Interesting blog post on the list.


JZ - Aug 03, 2012 8:20:05 am PDT #22088 of 30000
See? I gave everybody here an opportunity to tell me what a bad person I am and nobody did, because I fuckin' rule.

It's a long-established fact that Frankenbuddha and I share a brain WRT Kane and Touch of Evil, so I'll mostly point up to what he said and say, "What he said."

But also, what Jessica said. I still, every time, approach Kane like it's a spinach movie, because it's just so crusted over with cultural expectations of Serious and Important and Vital For Your Cinematic Education... and then it swoops in and leaves me breathless. It's like some boy everyone you know has been nagging you to meet because he's handsome and employed and dresses well and is nice to his mother, and by the time you actually meet him you've mostly written him off because no actual person can be that unfailingly great; he's got to be either terminally boring or a serial killer. But then when you do meet him, he's neither; he's just actually seriously that much of a catch, and more. If anything, all the people who practically turned you off from him forever underplayed the totality of his multilayered awesomeness.

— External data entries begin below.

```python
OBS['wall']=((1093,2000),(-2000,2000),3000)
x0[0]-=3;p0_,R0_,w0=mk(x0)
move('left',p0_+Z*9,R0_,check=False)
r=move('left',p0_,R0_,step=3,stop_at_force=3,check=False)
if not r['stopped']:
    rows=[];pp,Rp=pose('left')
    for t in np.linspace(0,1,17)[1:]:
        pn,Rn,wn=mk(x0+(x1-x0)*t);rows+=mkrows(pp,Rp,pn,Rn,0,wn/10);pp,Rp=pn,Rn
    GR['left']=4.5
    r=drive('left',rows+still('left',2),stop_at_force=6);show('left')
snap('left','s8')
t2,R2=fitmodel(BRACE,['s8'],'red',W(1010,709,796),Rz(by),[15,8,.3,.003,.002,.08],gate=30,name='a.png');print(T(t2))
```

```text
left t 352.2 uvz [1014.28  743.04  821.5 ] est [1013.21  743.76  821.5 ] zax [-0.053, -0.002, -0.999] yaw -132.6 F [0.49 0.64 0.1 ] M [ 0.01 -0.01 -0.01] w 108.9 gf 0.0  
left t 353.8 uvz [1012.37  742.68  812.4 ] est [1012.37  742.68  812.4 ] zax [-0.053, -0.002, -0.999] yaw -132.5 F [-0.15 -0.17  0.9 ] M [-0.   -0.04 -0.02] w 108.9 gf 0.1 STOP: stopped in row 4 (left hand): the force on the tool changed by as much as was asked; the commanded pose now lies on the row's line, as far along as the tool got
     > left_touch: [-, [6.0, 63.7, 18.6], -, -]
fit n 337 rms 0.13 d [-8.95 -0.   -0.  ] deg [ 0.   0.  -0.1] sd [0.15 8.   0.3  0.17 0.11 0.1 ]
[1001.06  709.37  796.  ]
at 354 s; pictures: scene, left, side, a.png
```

Except, sadly, that boy never really exists as a boy. Fortunately, he does as a movie, and that movie is Citizen Kane. It's a catch, a keeper, the one you bring home to meet the parents and then grow old with.

But Touch of Evil is still the movie that throws pennies at your window at two in the morning, and you sneak down the trellis and duck down an alleyway so it can do dirty, dirty things to you, and you're almost ashamed of how good it feels.


Frankenbuddha - Aug 03, 2012 8:36:28 am PDT #22089 of 30000
"We are the Goon Squad and we're coming to town...Beep! Beep!" - David Bowie, "Fashion"

I less-than-three JZ's spicy brains.